Martes, 10 de noviembre de 2009

ALEMANIA 20 AÑOS DESPUÉS DE LA CAÍDA DEL MURO DE BERLÍN

Por: Jorge Aravena Llanca, Corresponsal de la Paz y la Libertad.

    Hoy, día 9 de noviembre de 2009, todos los que vivíamos en Berlín, nos estamos preguntando: ¿dónde estaba yo ese día en que cayó el Muro que dividía a Alemania?

    Porque esta noche 9 de noviembre de 2009, después de 20 años, bajo una intensa lluvia, se ha celebrado la recuperación de la unidad alemana, con la presencia de unas 100.000 personas frente a la Puerta de Brandenburgo, con la asistencia de todas las autoridades políticas de Europa, reunidos bajo el lema de la libertad y protegidos por la euforia de la Unidad Europea.

   Con una gran fiesta culminan los festejos, con el derribo simbólico de un muro en forma de fichas de dominó, decoradas por artistas de todo el mundo y un concierto de la Staastkapelle de Berlín dirigida por Daniel Barenboim.

   Este día ha sido bautizado como el "Día de la felicidad" por la canciller alemana Angela Merkel, la primera dirigente política, en un cargo tan alto, nacida en el sector comunista en esos días de la separación alemana.

   La reunificación alemana era hasta entonces una lucha de poderes políticos en torno al statu quo europeo y a los intereses de seguridad en el Este y el Oeste. Hasta el último momento, fue un acto de equilibrio en el campo de tensión de la guerra fría.

  Ese día, hace 20 años atrás, fue un inmenso salto del comunismo, ya fatigado, al capitalismo más feroz que aún es difícil de asimilar. Es ésta la primera fiesta de este fin de año, 20 después del histórico evento.

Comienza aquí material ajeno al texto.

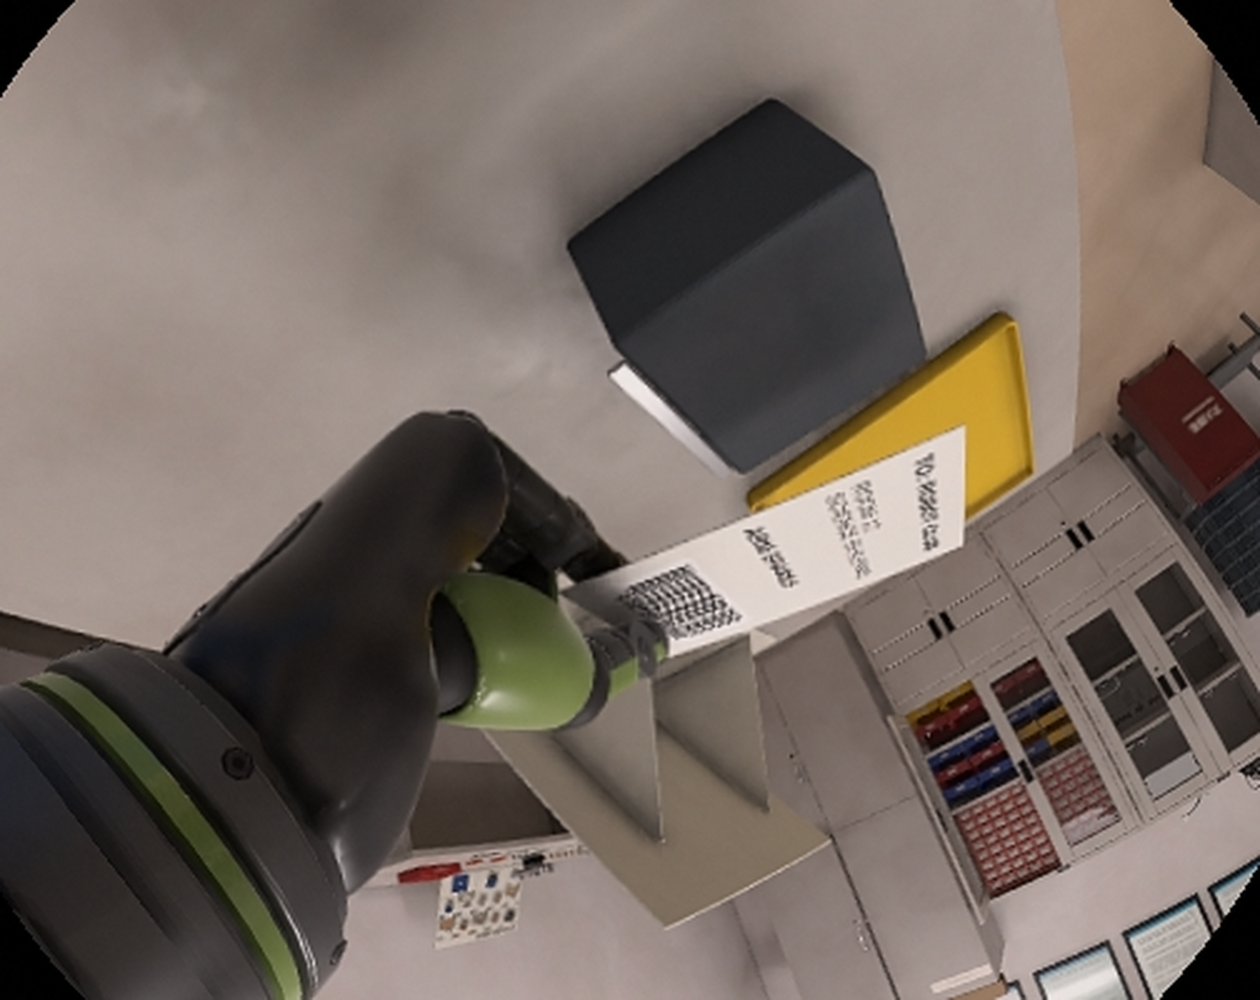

  Las encuestas revelan que, en general, los ciudadanos del antiguo bloque comunista europeo han perdido parte de su entusiasmo inicial por las ideas del capitalismo y la democracia. Una de las causas que explica la desafección de los ciudadanos de los antiguos países del Este, son los cambios experimentados, porque por ellos se consideran más pobre que hace 20 años. Polonia, Hungría y Bulgaria están satisfechos, pero aquellos, donde prosiguieron las guerras intestinas por el acomodamiento político de los cambios, siguen sufriendo la descompostura y desigualdad dictada por sus políticos que aún obedecen a los dictados de los Aliados.

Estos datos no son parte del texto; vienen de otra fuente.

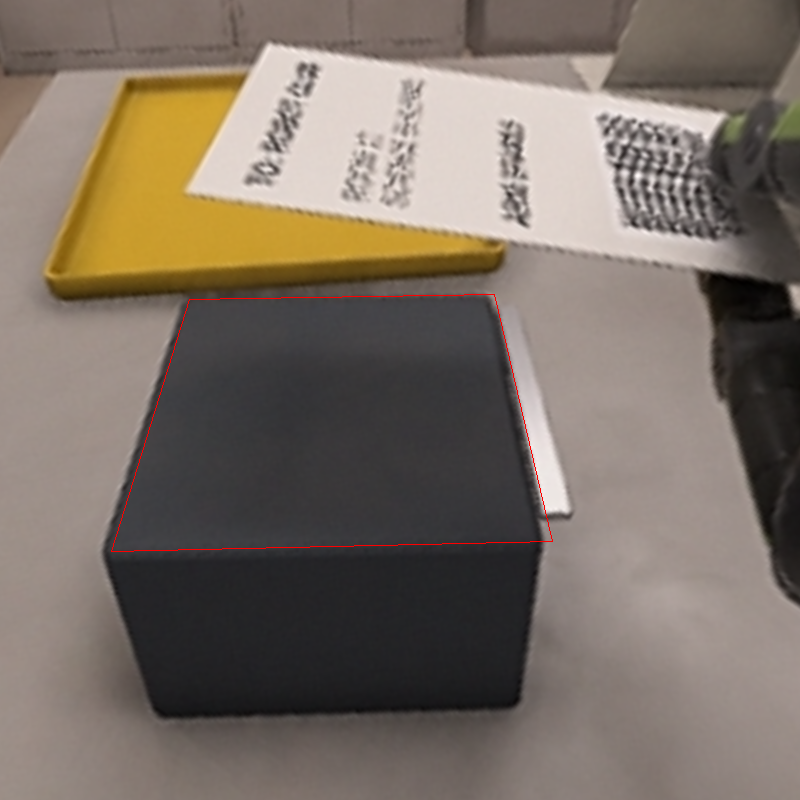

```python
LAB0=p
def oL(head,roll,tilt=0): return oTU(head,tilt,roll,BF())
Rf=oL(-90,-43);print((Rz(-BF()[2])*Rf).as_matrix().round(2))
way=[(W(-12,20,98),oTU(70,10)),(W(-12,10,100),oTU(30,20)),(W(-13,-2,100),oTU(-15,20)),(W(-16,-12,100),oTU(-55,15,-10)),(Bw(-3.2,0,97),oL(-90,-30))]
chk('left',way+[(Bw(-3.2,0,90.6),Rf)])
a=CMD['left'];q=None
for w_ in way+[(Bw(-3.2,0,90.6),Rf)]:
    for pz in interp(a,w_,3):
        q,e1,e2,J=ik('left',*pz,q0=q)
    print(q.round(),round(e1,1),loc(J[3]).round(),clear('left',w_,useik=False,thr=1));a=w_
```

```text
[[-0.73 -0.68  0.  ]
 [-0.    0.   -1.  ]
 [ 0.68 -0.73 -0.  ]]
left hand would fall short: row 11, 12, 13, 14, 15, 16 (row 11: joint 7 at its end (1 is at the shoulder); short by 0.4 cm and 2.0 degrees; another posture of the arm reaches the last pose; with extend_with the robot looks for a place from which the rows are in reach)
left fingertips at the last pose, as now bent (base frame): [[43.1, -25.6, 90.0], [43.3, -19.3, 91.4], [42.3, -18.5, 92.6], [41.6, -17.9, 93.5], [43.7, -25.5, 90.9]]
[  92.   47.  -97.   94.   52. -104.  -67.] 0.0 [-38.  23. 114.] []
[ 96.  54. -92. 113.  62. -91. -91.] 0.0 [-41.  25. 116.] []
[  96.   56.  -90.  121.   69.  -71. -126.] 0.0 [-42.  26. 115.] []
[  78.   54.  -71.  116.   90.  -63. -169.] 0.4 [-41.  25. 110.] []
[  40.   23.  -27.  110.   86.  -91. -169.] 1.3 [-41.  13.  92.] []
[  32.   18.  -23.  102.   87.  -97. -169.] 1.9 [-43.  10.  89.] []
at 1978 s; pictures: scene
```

   Difícil un análisis precipitado, mejor pensar: ¿qué hacía yo? ¿Dónde estaba en ese momento de la euforia cuando destruyendo el Muro, casi con las uñas los alemanes de ambos lados, desataron su alegría?

   Pareciera que después de 20 años culmina con fuegos artificiales y la congregación humana en el lugar más simbólico de  Berlín y de su historia: la Puerta de Brandemburgo.

   Es necesario recapacitar muchísimo sobre este acontecer. Aunque hayamos sido testigos presenciales, el misterio de ambos contendientes no se ha resuelto ni divulgado al entendimiento popular. Ni lo será. Los intereses políticos siempre son oscuros.

   Mejor seguir preguntándose: ¿dónde estaba yo en ese instante?

   Cuando lo recuerde con claridad podremos seguir conversando.

   Mientras comparto la alegría del hospitalario pueblo alemán, me regocijo a la vez, con todos sus ciudadanos, porque también yo siento que, la libertad es el único bien por el que el hombre debe alegrarse de poseer, siempre que sepa protegerlo y propagarlo, ejerciéndolo con dignidad, en continua y perseverante lucha: ser libre es el único destino de la Humanidad..

    ¿Qué estaba haciendo yo ese día 9 de Noviembre de 1989?

   Algo importante también me impidió estar ese día –como parte de los miles de berlineses que si estuvieron- no obstante al día siguiente, fui parte de los miles de berlineses que no pudieron estar allí el día antes por diversas razones.

   El día siguiente fue tan memorable y entre las miles de personas que eran testigos de aquello pude reconocer nada menos que a Leonard Bernstein, director norteamericano, de orquesta clásica y compositor del famoso musical Westside Store, entre otras obras.

    El suscrito -Jorge Aravena Llanca-  le saludó y pidió esta instantánea frente al Muro en el lado occidental de Berlín, la parte capitalista, el día 10 de noviembre de 1989, un día después de la caída de la estructura divisoria de los dos Berlín.